To address this situation, Texas Instruments has introduced thee digital-input, Class-D audio amplifiers with distinct, non-overlapping features and functions. They target the evolving needs of audio installations, such as smart speakers, sound bars, TVs, notebook computers, and projectors.




The TAS2770 15-W monophonic audio amplifier increases loudness while supporting easier voice-input interfacing (Fig. 1). This IC can deliver high-output-level peak power into small loudspeakers, and includes loudspeaker protection via built-in monitoring of speaker current and voltage (I/V sense). It also includes a digital-microphone input channel and captures voice and ambient acoustic information for echo cancellation or noise reduction in voice-enabled applications; TI claims that the combination of digital microphone input with a I/V sense amplifier is an industry first.

1. The TAS2770 audio amplifier from Texas Instruments includes integrated speaker voltage and current sense functions for real-time monitoring of loudspeaker condition and behavior.



To avoid the distortion of audio clipping, often due to, but not limited to, supply “brown out” (when the supply rail can’t deliver adequate dc power for the desired output power), it automatically decreases gain when audio signals exceed a set threshold. Up to eight devices can share a common bus via either I2S/TDM or I2C interfaces. Pricing for the 26-pin VQFN starts at $1.49 (1,000 pieces).


The TAS5825M audio amplifier delivers high-resolution audio due to the device’s high input-sampling frequency (192 kHz) along with flexible, integrated processing flows. In addition, the TAS5825M provides bass enhancement and thermal protection for the speaker. To simplify echo cancellation, its dedicated data output via the I2C audio interface provides ambient-sound information to the applications processor.

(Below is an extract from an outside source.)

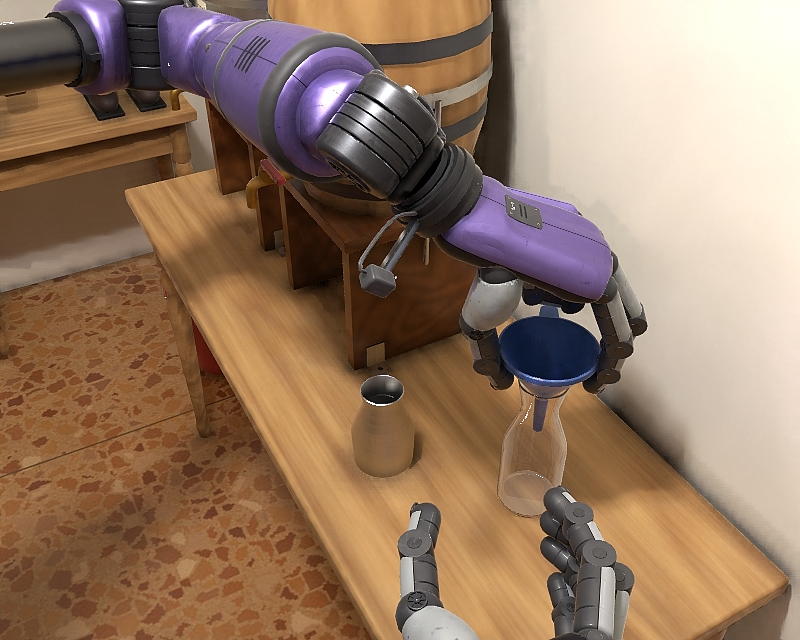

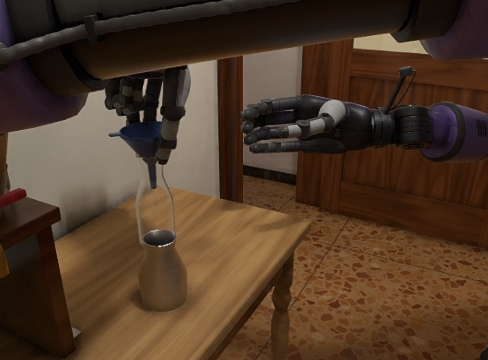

An integrated sample-rate converter (SRC) detects the input sample rate and auto-converts it to the target sample rate. A proprietary hybrid-mode modulation scheme reduces idle-power losses and thermal dissipation without degrading sound quality. The 32-pin VQFN starts at $2.64 (1,000 pieces).


According to TI, the TAS3251 audio amplifier is the first integrated, dual-channel, digital-input device to support high output power and performance, delivering 175 W per channel into 4-Ω loads or 220 W per channel (3 Ω loads) in a single package (Fig. 2). In bridge-tied load (BTL) mode, the channels can be combined to double the power to the single channel.

2. The TAS3251 175-W stereo/350-W mono, ultra-high-definition audio amplifier from Texas Instruments has a built-in DSP core that supports advanced signal processing, filtering, and other functions, and can compensate for loudspeaker and room characteristics.

The 90% efficient design (4 Ω) minimizes heat. However, at these power levels, “excesses” can be a problem, so the device guards against and includes error reporting of factors such as undervoltage, cycle-by-cycle current limiting, output short circuit, clipping detection, overtemperature warning and shutdown, and dc speaker protection. It operates from a 12- to 36-V supply rail and includes an I2C interface. The 56-pin HSSOP device is priced at $5.95 (1000 pieces).

Audio ICs such as these pack numerous features and functions into their design, so design-in may not seem easy, at first. Easing the design-in effort begins with detailed datasheets (96, 71, and 123 pages, respectively), each replete with performance charts and tables across a wide range of operating conditions; register configurations for setup and operating modes; and suggested PCB layout options. In addition, design-in is bolstered by reference designs and evaluation boards, as well as TI’s PurePath Console software, which eases configuration of these amplifiers.